Cecilia4059 gave me this one.


Prompt #51: Showtime

If my endless years of existence taught me one thing, it was the art of patience.

You see, once one transitions from human into vampire, for all intents and purposes, the world ceases to turn. Yeah, sure, the seasons come and go and the pink, delicious-smelling faces around you appear and disappear, but really? It's all the same.

We – as in vampires – are like stone. We never fade, age, or really even change hairstyle.

Thus, the concept of urgency – a human notion driven by their limited life spans – isn't really a thing for us. In fact, as a species, we're rarely in a hurry at all. There's just no need, because we have all the time in the world.

That being said, as I stood there in the meadow/battlefield of our choosing, surrounded by my family, my Bella, and the most godawful smelling dogs ever to walk the earth, waiting for the horde of bloodthirsty, stark-raving mad newborns to descend, I discovered that I wasn't patient at all.
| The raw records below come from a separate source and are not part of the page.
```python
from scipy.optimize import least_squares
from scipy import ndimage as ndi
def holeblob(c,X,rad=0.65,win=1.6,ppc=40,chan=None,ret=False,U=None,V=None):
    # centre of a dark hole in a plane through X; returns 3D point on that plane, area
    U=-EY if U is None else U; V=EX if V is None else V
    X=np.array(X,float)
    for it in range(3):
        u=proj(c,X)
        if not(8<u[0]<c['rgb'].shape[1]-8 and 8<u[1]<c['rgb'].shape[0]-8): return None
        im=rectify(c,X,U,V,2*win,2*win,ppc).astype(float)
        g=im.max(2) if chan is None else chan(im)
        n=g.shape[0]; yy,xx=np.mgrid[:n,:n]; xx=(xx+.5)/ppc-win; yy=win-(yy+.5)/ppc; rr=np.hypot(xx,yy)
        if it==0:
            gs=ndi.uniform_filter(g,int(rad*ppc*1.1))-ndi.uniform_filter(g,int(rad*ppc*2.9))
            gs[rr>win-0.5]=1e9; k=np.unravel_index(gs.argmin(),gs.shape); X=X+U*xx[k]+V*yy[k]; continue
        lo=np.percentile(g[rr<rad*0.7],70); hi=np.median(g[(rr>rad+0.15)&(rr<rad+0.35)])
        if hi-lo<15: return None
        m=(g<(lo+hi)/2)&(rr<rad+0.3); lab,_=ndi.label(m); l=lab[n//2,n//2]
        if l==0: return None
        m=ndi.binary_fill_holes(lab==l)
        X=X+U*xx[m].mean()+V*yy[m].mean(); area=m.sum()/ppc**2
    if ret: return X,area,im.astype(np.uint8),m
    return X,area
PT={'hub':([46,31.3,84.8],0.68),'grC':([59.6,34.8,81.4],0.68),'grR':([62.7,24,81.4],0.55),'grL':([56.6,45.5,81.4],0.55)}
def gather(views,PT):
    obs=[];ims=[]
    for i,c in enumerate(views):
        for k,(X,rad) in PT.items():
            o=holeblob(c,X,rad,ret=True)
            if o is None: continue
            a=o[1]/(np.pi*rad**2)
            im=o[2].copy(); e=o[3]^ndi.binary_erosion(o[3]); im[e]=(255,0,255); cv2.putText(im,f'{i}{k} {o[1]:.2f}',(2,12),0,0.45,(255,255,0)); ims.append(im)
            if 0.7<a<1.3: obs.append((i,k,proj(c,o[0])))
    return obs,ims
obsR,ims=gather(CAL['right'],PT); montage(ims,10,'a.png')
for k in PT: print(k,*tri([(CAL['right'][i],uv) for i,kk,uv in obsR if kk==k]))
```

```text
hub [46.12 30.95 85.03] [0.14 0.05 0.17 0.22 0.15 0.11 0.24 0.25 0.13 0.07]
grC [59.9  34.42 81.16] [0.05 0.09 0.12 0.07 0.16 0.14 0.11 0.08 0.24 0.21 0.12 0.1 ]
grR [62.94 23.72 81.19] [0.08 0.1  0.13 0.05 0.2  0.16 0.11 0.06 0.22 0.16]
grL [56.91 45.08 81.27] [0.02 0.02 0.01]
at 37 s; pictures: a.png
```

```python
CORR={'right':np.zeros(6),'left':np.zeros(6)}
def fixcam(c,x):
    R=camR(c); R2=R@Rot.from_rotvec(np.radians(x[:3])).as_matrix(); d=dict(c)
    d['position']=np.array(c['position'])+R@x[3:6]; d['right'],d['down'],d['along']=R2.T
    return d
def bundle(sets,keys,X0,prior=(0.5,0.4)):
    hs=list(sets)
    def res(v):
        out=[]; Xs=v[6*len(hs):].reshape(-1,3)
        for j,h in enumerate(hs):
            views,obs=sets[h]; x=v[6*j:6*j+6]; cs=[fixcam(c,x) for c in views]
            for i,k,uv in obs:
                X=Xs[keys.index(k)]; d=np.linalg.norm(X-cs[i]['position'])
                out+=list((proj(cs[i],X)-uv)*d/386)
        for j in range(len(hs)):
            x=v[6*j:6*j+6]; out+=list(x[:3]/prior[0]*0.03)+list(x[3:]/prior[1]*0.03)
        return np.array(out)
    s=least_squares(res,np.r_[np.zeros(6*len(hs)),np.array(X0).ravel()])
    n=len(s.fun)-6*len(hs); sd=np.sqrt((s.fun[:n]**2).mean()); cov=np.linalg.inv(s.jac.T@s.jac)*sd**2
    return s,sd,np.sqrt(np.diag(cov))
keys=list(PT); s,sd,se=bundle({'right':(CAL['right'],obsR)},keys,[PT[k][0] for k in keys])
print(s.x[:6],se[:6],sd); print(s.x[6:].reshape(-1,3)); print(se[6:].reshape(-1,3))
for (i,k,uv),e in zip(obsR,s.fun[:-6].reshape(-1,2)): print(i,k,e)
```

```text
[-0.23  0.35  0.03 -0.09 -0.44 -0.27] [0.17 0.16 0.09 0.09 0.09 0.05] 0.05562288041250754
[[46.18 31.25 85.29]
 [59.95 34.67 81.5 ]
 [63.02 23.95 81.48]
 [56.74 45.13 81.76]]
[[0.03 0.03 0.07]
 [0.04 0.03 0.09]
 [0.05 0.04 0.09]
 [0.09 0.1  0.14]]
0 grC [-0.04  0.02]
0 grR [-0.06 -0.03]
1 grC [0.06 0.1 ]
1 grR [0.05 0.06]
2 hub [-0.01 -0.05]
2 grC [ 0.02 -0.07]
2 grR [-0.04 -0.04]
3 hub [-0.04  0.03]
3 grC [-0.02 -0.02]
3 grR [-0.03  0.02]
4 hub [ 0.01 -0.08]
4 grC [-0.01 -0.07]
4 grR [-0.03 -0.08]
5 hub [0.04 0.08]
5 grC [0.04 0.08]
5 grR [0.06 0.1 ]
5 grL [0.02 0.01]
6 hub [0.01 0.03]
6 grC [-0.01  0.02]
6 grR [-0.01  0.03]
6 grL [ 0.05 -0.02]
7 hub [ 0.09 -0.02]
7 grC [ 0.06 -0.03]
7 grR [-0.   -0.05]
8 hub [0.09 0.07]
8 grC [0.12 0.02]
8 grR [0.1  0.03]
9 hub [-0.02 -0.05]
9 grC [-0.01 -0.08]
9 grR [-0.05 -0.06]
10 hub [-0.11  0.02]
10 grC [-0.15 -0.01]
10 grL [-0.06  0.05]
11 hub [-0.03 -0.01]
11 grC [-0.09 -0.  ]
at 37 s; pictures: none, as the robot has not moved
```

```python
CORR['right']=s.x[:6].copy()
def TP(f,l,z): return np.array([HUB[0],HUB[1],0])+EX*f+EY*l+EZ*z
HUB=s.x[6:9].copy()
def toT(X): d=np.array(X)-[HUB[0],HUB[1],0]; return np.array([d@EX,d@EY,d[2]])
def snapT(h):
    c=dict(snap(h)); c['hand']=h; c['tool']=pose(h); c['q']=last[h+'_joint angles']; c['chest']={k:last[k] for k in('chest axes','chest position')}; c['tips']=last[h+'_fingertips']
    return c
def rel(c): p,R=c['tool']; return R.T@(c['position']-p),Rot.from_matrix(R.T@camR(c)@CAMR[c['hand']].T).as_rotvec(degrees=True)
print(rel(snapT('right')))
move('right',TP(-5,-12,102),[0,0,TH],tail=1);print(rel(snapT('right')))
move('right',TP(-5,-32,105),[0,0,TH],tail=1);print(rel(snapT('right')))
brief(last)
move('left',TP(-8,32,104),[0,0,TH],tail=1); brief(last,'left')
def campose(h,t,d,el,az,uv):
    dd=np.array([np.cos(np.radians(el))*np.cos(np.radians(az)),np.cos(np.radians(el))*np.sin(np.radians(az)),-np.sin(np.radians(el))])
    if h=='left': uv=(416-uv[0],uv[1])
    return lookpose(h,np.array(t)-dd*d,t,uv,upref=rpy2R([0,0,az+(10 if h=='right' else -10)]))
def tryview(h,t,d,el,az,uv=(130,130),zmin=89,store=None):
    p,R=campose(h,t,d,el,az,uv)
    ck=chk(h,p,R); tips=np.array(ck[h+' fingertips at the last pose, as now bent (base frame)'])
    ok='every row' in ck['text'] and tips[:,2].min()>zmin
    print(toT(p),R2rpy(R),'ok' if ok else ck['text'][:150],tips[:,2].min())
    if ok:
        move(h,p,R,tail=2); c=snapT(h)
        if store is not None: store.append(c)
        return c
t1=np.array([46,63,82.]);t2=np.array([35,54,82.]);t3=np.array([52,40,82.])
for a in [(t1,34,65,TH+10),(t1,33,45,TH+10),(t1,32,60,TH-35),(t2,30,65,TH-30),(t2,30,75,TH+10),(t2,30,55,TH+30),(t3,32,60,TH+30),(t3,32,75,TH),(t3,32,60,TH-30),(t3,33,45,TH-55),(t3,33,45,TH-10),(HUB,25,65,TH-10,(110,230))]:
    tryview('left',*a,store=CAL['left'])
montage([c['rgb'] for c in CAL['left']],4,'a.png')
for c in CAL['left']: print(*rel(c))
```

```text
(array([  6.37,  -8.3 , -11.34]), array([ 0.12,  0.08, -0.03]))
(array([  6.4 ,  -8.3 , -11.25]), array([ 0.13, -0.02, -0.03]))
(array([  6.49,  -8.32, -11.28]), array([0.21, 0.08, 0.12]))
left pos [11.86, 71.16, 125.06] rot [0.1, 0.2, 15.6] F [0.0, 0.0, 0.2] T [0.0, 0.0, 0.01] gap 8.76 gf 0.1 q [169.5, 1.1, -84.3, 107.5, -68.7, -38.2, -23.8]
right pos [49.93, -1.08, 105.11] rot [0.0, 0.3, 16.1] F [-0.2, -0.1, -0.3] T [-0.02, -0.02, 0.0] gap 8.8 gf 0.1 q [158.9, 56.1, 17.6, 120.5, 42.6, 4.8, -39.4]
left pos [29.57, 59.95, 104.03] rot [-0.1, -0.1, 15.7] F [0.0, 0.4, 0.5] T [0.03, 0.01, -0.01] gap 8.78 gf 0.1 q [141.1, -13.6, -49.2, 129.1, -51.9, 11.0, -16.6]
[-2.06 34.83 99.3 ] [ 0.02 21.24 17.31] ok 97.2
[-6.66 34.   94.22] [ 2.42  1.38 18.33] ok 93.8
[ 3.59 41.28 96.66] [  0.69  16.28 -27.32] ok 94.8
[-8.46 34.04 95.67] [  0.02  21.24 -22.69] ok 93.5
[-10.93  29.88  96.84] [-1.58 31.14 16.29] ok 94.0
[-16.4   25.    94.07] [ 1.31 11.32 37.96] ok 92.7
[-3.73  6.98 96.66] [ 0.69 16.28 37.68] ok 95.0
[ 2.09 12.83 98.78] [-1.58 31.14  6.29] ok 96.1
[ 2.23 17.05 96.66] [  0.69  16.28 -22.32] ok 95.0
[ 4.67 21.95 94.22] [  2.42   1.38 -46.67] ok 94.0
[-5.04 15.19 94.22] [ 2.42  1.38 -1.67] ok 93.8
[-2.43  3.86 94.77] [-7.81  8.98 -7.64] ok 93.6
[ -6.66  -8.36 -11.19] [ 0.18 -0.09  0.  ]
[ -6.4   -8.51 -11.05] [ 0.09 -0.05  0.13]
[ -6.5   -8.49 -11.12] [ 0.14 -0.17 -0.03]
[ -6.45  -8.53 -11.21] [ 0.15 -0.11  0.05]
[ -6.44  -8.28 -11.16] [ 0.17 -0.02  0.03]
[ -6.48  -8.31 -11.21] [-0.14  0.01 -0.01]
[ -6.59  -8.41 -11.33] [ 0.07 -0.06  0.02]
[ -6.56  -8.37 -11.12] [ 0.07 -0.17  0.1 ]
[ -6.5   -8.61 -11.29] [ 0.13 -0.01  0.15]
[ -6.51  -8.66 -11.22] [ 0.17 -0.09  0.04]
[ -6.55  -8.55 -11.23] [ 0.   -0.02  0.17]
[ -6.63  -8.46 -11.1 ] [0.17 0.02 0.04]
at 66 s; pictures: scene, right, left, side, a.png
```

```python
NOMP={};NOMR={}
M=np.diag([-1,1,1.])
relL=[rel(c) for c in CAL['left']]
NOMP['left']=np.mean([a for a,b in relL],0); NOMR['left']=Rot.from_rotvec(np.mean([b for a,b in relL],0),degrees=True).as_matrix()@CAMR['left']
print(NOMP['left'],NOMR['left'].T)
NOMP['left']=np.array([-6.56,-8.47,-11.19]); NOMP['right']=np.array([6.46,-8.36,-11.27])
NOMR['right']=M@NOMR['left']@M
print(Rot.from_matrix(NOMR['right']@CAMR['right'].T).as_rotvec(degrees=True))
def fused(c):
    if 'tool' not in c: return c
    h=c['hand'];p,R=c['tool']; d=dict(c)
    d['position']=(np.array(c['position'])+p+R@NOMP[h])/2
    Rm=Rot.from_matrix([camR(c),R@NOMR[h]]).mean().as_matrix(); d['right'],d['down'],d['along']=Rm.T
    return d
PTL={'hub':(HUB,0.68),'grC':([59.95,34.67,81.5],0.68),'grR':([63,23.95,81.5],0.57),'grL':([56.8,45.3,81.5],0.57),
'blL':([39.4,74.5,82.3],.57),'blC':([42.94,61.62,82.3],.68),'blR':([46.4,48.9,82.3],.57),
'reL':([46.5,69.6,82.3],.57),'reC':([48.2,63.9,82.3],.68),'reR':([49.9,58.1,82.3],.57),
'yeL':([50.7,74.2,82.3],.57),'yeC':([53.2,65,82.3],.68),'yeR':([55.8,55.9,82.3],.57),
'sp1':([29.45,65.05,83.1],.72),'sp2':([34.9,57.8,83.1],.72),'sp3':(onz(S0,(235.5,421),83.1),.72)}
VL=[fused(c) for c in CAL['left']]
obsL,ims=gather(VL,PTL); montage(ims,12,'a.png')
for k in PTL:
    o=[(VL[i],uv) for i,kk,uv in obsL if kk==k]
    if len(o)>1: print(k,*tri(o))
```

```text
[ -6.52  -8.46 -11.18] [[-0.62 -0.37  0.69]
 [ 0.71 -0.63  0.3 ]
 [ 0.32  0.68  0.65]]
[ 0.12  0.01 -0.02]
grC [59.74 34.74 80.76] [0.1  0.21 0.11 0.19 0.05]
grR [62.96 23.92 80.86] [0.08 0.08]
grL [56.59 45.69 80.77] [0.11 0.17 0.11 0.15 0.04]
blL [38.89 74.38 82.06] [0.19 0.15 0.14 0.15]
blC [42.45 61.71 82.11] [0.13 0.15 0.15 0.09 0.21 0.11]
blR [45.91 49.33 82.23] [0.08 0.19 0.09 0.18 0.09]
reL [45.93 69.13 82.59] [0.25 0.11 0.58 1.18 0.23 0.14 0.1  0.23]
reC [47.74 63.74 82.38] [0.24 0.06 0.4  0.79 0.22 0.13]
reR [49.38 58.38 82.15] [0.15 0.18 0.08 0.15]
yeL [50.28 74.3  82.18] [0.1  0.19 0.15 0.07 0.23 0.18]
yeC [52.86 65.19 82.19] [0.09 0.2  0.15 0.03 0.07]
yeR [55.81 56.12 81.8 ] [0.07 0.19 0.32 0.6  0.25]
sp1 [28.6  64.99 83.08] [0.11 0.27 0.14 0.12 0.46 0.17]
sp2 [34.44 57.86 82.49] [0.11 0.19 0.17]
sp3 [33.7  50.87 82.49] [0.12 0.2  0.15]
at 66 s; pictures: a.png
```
In fact, I was very impatient.

And irritated.

And angry.

And furious.

And maybe a little terrified.

Okay, mostly terrified, but I'm sure you can understand.

My Bella, despite the fact that she could and would dress down a pack of slobbering monsters and a coven of vampires all in the same breath and without batting one of her pretty little eyelashes, wasn't the most durable of creatures, you know.

And of course, because God hated me, she wasn't about to let me go fight evil without her… which offended every single one of my cast-in-vampire-stone Victorian and gentlemanly sensibilities.

But that's my issue, not hers.

Hence why after much debate (yelling), instead of being hid away where I wanted her to be, my love stood at my immediate left, wearing a decidedly aggressive expression and her father's old Kevlar vest, and sporting the biggest shotgun I'd ever seen – thanks to Jasper, who, being the soldier he was, had a collection of weaponry that rivaled that of some small countries.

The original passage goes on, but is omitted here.